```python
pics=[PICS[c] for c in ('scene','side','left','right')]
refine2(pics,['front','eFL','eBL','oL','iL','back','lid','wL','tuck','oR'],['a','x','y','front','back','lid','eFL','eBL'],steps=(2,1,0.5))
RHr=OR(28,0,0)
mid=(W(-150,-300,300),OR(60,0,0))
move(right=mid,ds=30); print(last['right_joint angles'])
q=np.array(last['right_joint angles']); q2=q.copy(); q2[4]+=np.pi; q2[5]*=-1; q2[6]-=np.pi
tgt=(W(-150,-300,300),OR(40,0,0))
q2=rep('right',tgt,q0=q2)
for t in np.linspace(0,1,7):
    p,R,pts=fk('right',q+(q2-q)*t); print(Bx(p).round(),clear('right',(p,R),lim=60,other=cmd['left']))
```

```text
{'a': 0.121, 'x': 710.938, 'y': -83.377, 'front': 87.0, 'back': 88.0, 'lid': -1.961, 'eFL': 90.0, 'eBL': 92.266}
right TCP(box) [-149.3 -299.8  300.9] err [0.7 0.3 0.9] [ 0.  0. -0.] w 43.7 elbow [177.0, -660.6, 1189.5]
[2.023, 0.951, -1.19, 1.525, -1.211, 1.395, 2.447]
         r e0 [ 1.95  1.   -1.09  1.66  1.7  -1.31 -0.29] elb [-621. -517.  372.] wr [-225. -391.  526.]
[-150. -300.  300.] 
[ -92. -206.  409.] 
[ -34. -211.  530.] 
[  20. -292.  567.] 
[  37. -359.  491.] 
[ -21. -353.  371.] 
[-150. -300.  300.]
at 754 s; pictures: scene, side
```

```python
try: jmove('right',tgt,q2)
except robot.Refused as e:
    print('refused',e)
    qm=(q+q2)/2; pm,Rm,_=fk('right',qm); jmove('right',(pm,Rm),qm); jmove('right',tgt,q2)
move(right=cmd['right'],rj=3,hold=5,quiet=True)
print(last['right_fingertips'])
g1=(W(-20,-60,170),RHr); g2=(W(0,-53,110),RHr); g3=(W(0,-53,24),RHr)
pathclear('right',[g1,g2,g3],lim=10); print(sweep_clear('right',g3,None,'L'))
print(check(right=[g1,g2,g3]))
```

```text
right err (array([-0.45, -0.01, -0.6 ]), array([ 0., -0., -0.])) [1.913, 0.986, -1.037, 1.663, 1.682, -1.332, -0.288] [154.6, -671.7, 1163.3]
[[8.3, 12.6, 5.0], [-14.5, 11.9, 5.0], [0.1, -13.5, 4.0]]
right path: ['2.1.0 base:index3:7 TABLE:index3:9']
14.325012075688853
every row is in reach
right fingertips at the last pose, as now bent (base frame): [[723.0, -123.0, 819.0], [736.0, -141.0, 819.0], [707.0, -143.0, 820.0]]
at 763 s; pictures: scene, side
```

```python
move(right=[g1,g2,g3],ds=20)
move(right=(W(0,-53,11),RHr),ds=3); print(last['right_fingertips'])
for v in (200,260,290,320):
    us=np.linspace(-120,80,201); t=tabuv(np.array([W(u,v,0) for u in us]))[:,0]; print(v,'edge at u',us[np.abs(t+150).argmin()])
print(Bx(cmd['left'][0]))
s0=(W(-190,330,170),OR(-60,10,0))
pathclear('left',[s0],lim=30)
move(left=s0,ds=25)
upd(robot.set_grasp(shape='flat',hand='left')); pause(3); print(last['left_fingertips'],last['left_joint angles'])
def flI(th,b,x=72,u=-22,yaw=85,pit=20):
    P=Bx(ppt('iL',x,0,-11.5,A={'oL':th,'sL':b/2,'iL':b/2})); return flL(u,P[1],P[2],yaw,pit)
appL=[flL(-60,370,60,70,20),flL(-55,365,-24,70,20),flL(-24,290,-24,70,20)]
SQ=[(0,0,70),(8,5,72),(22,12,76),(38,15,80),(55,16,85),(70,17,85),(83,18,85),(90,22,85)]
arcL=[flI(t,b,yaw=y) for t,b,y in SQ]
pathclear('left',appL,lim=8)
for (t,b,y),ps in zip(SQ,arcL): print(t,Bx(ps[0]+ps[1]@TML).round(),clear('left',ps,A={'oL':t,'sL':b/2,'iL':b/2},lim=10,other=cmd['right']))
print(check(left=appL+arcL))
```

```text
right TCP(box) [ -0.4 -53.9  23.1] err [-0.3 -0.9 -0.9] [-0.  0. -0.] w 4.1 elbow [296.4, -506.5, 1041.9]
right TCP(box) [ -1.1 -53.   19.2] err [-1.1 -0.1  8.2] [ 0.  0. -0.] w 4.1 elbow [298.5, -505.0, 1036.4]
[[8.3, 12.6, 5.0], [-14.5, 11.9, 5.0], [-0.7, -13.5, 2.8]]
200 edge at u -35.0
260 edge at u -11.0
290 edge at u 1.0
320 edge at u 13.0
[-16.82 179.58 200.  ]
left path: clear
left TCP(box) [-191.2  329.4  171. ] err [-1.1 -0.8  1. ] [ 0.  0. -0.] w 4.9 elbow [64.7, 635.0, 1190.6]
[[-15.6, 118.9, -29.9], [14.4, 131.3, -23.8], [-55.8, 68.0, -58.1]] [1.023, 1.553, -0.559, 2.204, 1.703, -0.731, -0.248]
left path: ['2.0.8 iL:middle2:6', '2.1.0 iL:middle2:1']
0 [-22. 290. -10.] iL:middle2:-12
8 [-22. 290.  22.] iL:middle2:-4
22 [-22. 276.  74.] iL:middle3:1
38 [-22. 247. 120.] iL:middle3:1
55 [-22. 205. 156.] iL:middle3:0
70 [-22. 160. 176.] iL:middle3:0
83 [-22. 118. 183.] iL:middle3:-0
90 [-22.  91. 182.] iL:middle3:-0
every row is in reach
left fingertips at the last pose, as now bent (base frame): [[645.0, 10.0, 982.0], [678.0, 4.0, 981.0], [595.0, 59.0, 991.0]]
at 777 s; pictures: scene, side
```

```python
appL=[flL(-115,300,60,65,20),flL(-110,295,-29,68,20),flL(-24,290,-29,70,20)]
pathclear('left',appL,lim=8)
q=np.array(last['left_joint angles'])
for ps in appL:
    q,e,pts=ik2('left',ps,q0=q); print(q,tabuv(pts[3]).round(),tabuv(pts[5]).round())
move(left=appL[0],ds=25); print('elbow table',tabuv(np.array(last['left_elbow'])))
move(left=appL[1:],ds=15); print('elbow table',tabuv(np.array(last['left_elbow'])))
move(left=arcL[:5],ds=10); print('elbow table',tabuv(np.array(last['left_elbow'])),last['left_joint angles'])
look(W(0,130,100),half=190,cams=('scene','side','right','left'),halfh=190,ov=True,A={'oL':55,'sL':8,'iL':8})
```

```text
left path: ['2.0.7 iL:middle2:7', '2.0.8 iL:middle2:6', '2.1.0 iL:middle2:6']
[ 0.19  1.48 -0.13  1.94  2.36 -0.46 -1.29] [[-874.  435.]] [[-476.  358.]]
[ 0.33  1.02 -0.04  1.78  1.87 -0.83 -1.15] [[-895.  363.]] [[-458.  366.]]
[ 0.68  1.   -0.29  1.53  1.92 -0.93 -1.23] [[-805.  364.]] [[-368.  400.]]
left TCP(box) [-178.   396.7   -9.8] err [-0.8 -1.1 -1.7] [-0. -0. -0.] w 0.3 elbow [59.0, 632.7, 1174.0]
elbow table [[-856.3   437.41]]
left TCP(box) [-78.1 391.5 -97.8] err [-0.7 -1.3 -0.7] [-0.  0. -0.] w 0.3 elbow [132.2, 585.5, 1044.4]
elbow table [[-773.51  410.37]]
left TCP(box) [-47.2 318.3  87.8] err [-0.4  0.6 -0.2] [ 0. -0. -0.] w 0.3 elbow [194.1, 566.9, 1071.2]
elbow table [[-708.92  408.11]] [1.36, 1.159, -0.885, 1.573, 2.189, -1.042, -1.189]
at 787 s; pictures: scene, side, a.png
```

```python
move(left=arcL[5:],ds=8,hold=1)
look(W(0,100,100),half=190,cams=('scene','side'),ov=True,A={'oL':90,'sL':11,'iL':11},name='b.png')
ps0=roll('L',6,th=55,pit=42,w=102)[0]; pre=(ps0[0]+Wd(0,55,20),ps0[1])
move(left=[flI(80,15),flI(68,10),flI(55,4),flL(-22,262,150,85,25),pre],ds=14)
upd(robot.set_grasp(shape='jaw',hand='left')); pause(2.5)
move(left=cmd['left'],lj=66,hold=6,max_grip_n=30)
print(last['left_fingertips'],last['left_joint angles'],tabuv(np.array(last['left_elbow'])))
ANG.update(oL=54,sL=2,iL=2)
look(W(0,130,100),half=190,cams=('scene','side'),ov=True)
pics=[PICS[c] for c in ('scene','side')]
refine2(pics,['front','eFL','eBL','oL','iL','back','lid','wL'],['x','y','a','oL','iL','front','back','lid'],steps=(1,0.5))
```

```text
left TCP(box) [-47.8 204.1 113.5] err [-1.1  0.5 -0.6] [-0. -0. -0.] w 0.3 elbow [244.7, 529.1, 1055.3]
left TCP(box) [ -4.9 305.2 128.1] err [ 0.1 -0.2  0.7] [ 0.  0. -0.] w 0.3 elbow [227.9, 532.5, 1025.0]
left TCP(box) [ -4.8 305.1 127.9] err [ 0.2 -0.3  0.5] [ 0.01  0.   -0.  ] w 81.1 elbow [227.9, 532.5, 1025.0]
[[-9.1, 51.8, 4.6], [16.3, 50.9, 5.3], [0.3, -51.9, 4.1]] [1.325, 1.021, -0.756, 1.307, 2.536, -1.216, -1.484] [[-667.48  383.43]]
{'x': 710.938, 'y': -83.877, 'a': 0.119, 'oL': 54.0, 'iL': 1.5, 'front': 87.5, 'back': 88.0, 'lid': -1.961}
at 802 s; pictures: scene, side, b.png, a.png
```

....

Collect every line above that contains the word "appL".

appL=[flL(-60,370,60,70,20),flL(-55,365,-24,70,20),flL(-24,290,-24,70,20)]
pathclear('left',appL,lim=8)
print(check(left=appL+arcL))
appL=[flL(-115,300,60,65,20),flL(-110,295,-29,68,20),flL(-24,290,-29,70,20)]
pathclear('left',appL,lim=8)
for ps in appL:
move(left=appL[0],ds=25); print('elbow table',tabuv(np.array(last['left_elbow'])))
move(left=appL[1:],ds=15); print('elbow table',tabuv(np.array(last['left_elbow'])))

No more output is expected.